12. Apesar do quadro não favorável já na época do namoro e noivado, das circunstâncias imediatas no momento da celebração, as partes se decidem por assumir um matrimônio que nunca se materializará pela absoluta falta de convivência, mesmo física, desde o primeiro dia e que durou menos de 10 dias.

13. Embora Filomeno quisesse se casar com Valentina, as partes nunca se entenderam ao longo de todo o namoro e noivado. Os dias anteriores à celebração do matrimônio foram determinantes. O Demandante vai para o matrimônio não sabendo se o mesmo se realizaria. Estava confuso, não conseguindo perceber o que estava acontecendo. Não tinha a capacidade de ponderar e avaliar o passo que estava assumindo. Sua liberdade interna estava prejudicada, pois, embora tivesse quase a certeza que a Demandada não se casaria, tinha medo de suas consequências jurídicas, pois a Demandada poderia colocar contra ele algum tipo de processo por danos morais.
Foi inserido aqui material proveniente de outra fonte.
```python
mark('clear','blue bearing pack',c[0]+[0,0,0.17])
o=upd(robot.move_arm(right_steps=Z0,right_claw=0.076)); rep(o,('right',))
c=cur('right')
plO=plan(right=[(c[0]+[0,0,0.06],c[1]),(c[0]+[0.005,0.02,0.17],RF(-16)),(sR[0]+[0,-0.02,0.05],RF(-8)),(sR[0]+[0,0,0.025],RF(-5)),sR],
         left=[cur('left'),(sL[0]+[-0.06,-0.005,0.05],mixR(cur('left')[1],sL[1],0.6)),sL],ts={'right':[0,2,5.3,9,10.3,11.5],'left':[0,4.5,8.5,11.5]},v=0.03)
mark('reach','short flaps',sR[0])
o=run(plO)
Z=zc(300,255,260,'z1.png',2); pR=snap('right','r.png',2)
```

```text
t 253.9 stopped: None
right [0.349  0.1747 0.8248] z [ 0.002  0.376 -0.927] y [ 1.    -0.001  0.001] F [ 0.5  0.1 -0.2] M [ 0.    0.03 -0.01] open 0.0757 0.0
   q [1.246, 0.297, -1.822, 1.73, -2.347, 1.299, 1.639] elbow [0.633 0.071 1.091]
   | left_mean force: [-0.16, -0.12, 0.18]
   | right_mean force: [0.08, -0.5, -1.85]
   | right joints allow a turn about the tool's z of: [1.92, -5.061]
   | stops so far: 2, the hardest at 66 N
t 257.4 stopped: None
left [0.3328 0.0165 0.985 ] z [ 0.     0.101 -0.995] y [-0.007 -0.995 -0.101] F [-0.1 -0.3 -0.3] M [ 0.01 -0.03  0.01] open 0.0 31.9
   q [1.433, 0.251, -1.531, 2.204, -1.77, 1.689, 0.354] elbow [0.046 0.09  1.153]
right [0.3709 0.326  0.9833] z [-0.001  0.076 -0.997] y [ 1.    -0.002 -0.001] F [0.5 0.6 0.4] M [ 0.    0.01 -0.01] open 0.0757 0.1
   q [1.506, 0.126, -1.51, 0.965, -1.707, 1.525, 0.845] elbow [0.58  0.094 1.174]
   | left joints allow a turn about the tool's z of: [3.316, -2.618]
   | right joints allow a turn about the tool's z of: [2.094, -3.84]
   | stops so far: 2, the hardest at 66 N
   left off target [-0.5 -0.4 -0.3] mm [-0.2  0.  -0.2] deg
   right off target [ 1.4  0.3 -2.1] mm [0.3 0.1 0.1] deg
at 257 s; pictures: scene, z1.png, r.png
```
14. Tudo ponderado, após a invocação do Espírito do Senhor, os juízes do Tribunal Eclesiástico, chegaram à seguinte conclusão diante dos capítulos invocados:

1) Por grave falta de discrição de juízo (liberdade interna) por parte do Demandante (can. 1095, 2º): AFIRMATIVAMENTE.

2) Por simulação total por parte da Demandada (can. 1101, § 2): NEGATIVAMENTE.

A sentença afirmativa, proferida em Primeira Instância foi homologada, dois meses depois, pela Segunda Instância, declarando assim que as partes estão livres para contrair novas núpcias na Igreja, na esperança de que agora estejam mais conscientes e maduras para uma segunda chance.